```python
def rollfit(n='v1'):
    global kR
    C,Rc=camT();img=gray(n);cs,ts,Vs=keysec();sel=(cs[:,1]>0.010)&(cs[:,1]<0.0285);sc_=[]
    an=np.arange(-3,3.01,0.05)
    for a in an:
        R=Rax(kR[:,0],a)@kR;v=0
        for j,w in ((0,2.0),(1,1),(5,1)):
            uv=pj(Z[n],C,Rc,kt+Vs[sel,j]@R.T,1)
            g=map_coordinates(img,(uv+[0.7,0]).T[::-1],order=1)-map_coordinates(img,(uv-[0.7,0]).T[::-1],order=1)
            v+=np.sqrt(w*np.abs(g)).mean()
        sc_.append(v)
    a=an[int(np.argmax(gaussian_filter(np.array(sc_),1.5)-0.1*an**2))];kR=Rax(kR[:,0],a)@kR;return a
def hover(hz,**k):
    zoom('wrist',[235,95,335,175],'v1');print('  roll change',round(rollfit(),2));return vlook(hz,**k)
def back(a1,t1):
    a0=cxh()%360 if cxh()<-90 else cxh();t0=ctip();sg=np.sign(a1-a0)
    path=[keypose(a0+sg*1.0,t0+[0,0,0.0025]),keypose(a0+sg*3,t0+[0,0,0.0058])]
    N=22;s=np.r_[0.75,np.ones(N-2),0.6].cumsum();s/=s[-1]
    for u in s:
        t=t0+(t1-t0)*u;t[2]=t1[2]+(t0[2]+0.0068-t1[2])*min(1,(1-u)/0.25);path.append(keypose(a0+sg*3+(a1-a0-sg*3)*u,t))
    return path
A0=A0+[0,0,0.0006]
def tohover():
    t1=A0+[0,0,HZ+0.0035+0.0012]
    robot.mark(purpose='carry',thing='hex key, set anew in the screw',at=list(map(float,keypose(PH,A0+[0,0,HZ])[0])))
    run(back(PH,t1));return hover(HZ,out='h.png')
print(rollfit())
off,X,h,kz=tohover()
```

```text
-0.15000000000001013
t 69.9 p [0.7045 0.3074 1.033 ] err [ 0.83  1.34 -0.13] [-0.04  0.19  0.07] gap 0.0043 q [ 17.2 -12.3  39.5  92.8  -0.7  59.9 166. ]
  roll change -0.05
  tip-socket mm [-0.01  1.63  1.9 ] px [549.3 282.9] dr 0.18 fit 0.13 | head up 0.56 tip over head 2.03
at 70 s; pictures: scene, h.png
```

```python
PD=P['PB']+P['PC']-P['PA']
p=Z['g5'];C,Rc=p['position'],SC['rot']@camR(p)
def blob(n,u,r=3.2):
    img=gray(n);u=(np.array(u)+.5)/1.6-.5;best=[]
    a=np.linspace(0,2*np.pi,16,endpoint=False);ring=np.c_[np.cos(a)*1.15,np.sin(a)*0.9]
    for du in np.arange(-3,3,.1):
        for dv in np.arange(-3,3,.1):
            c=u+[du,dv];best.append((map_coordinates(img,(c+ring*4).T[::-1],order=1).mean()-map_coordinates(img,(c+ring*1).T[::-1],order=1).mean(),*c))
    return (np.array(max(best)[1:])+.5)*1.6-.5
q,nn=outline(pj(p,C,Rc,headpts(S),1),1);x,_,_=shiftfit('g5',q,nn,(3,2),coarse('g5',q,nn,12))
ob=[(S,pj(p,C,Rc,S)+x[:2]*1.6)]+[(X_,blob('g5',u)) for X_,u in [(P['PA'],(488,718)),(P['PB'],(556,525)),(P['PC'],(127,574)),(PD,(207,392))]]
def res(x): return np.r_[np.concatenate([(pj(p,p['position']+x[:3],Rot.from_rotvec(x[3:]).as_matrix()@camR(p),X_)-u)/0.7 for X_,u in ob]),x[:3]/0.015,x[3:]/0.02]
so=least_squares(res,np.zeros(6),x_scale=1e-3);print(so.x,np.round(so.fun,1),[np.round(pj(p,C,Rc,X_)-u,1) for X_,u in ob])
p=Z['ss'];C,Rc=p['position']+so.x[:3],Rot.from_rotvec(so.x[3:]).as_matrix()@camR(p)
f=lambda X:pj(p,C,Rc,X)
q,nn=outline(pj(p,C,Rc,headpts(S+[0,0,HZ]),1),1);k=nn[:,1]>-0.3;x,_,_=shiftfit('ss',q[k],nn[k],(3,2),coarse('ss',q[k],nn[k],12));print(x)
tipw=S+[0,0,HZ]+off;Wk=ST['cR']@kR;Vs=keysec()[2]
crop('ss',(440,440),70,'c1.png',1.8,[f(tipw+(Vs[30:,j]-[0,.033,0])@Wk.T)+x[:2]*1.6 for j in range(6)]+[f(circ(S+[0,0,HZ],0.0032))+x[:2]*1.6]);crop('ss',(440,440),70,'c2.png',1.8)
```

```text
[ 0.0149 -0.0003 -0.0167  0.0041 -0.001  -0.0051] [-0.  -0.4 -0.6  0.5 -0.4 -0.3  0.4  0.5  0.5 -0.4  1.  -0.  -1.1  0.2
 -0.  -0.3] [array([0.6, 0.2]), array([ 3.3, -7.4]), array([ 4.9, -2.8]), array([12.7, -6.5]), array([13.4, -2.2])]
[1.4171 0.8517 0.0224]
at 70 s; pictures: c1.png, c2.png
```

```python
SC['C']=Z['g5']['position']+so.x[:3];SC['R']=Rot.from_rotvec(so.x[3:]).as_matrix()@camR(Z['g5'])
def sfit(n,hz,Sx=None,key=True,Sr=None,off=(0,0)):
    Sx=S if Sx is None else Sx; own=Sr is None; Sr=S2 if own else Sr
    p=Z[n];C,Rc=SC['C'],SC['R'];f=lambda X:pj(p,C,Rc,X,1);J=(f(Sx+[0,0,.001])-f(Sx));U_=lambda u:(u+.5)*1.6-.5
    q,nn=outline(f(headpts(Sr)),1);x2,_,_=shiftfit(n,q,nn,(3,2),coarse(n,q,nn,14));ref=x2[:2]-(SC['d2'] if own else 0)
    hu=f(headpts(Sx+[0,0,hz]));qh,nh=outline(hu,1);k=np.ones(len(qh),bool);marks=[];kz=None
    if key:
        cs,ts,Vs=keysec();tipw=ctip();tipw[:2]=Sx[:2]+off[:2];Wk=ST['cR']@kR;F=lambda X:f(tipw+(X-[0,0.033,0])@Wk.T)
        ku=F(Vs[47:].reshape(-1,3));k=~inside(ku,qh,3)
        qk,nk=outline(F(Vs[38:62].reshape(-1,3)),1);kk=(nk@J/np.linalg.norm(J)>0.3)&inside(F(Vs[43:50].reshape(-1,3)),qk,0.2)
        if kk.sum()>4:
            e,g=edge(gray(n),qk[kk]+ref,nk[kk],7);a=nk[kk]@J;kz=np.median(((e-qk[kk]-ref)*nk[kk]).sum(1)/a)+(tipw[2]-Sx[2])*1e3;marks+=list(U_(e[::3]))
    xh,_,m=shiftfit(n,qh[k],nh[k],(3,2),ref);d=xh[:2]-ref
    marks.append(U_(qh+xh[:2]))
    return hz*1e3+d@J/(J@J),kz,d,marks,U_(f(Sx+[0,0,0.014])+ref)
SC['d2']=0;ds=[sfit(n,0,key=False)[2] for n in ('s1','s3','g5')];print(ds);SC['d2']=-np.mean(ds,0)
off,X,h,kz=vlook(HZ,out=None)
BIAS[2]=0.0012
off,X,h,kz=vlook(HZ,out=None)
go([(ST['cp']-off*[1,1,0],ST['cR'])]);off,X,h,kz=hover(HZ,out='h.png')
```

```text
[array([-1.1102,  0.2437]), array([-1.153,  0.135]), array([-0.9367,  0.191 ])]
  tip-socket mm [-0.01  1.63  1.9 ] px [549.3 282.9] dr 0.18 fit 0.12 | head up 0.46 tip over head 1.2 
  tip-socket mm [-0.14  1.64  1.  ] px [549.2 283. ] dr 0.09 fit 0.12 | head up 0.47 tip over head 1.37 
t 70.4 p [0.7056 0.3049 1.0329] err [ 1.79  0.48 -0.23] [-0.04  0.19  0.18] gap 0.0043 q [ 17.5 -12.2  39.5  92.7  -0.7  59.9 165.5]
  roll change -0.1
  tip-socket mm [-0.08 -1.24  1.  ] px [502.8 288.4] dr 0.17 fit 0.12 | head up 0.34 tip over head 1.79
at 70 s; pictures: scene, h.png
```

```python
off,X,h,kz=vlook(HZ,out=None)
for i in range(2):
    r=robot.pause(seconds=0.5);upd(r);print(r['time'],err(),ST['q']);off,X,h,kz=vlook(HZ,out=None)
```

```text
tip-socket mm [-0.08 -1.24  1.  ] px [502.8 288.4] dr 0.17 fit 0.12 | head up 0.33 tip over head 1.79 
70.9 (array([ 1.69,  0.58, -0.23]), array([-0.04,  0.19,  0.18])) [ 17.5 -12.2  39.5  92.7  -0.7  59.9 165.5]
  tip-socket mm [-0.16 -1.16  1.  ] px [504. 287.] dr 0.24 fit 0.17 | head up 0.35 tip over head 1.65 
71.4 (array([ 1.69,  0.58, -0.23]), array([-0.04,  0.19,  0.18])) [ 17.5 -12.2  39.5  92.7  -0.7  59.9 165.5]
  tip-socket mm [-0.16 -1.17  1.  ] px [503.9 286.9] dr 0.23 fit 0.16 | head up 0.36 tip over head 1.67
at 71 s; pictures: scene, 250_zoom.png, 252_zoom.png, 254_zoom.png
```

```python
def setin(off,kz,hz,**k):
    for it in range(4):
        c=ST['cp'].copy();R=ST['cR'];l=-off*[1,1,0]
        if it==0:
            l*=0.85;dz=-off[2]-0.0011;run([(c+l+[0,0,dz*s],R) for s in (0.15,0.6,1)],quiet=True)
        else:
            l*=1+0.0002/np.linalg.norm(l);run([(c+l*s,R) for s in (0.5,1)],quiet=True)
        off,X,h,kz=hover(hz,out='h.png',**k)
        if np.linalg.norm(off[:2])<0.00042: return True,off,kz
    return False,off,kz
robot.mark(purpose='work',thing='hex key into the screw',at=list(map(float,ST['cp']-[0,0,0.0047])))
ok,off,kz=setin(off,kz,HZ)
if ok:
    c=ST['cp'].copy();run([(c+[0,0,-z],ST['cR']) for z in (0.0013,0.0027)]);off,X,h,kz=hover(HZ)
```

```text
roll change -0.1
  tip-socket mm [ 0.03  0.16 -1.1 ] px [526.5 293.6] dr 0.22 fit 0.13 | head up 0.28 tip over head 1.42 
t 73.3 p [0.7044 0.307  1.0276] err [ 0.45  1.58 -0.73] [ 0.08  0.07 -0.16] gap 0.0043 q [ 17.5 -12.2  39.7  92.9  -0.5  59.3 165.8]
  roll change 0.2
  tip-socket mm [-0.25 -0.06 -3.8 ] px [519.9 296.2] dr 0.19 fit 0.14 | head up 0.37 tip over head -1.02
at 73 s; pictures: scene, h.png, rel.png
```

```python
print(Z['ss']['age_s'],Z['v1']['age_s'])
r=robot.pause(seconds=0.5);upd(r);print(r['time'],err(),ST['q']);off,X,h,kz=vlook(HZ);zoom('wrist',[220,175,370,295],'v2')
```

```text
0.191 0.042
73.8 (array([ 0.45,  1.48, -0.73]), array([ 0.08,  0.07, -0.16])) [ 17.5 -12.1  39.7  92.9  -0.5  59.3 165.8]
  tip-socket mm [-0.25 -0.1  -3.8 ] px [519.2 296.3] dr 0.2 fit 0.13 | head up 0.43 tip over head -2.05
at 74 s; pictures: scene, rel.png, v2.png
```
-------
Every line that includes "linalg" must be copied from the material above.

        qk,nk=outline(F(Vs[38:62].reshape(-1,3)),1);kk=(nk@J/np.linalg.norm(J)>0.3)&inside(F(Vs[43:50].reshape(-1,3)),qk,0.2)
            l*=1+0.0002/np.linalg.norm(l);run([(c+l*s,R) for s in (0.5,1)],quiet=True)
        if np.linalg.norm(off[:2])<0.00042: return True,off,kz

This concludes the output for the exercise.